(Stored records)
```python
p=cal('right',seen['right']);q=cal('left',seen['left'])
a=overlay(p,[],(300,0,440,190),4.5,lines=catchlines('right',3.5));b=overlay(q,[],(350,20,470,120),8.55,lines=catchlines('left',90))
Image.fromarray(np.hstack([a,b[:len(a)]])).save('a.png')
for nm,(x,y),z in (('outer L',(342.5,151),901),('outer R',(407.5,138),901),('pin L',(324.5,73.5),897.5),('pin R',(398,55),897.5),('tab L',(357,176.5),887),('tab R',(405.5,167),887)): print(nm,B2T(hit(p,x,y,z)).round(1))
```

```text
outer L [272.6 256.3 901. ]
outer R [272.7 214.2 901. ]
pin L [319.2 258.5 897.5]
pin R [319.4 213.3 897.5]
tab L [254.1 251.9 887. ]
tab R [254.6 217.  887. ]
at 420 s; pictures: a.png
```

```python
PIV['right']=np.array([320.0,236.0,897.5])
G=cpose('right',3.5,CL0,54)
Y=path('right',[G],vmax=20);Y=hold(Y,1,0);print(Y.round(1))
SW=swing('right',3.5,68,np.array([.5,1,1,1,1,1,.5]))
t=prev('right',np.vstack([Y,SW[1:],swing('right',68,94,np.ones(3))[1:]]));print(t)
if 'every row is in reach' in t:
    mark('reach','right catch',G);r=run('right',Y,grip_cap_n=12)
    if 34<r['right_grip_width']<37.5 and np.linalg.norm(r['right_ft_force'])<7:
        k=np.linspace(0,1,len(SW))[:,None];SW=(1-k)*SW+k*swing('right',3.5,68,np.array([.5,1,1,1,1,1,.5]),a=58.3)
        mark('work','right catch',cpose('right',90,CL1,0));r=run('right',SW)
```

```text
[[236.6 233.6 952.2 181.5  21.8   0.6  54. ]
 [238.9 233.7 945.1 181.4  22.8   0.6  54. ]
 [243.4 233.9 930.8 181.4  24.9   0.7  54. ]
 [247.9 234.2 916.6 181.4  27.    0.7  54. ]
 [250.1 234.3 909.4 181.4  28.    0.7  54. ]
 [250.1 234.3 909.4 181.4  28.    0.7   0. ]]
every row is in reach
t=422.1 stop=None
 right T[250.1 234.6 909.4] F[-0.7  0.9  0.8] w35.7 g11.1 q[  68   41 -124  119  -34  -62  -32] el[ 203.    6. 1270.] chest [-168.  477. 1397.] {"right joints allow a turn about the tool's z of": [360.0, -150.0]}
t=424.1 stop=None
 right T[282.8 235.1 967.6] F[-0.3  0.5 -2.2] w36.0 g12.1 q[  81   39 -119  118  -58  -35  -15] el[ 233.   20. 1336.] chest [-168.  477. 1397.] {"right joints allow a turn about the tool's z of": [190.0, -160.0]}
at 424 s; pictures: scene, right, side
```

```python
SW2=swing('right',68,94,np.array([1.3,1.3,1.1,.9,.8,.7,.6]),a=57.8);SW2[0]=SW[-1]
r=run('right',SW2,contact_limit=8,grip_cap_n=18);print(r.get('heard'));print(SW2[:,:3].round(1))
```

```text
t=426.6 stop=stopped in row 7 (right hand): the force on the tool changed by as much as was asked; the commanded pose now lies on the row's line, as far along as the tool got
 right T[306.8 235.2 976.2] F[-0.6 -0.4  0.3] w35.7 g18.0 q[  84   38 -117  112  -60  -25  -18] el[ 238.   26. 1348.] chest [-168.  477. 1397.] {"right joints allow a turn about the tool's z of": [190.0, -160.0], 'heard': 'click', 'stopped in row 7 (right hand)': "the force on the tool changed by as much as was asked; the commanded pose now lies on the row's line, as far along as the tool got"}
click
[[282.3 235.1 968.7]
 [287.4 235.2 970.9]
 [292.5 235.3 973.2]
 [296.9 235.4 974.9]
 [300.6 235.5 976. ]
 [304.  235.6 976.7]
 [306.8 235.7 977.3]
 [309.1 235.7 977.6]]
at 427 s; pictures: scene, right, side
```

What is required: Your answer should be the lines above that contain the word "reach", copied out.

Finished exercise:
if 'every row is in reach' in t:
    mark('reach','right catch',G);r=run('right',Y,grip_cap_n=12)
every row is in reach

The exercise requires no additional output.